Chris: I feel like any mention of someone burning in hell as they're dragging said person's dead body out of the river is probably worth at least a trip downtown for questioning. But yeah, that's our episode, and for as much as we've talked about, it felt like a bit of a slow one. Still, there's a lot of good stuff in here -- Jughead gets some nice moments, and we have a few new candidates for Ship of the Week!

 

 

Emma: My ship of the week is still B&V! Although I will give a shout-out to Sweaty Archie and Shirtless Reggie.

Chris: Oh yeah, we didn't talk about Reggie being... surprisingly decent?! He's concerned about Archie maybe hurting his hand, and encourages him to accept Coach Clayton's offer of team captain, even though he clearly wants it for himself.

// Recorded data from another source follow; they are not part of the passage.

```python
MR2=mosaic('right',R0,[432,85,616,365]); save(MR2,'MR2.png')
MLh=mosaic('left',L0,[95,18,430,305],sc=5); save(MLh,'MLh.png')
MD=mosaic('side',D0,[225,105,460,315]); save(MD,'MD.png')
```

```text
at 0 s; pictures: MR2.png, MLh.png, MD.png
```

It's really weird to see a world where it's Chuck, not Reggie, who is The Worst.

Emma: Reggie is decent here only because it helps the team, thereby helping Reggie himself. And he ends up being team captain after Archie turns it down, so Reggie wins!

Chris: As I've said before, my ship will always be B&V, but since they barely have any screentime together this week, I'm going to give it to Cheronica. Veronica reaching out to Cheryl and trying to help her act like, you know, a human being is a really interesting dynamic, especially since Veronica very clearly doesn't want to be there, but is doing it because she knows Cheryl needs someone.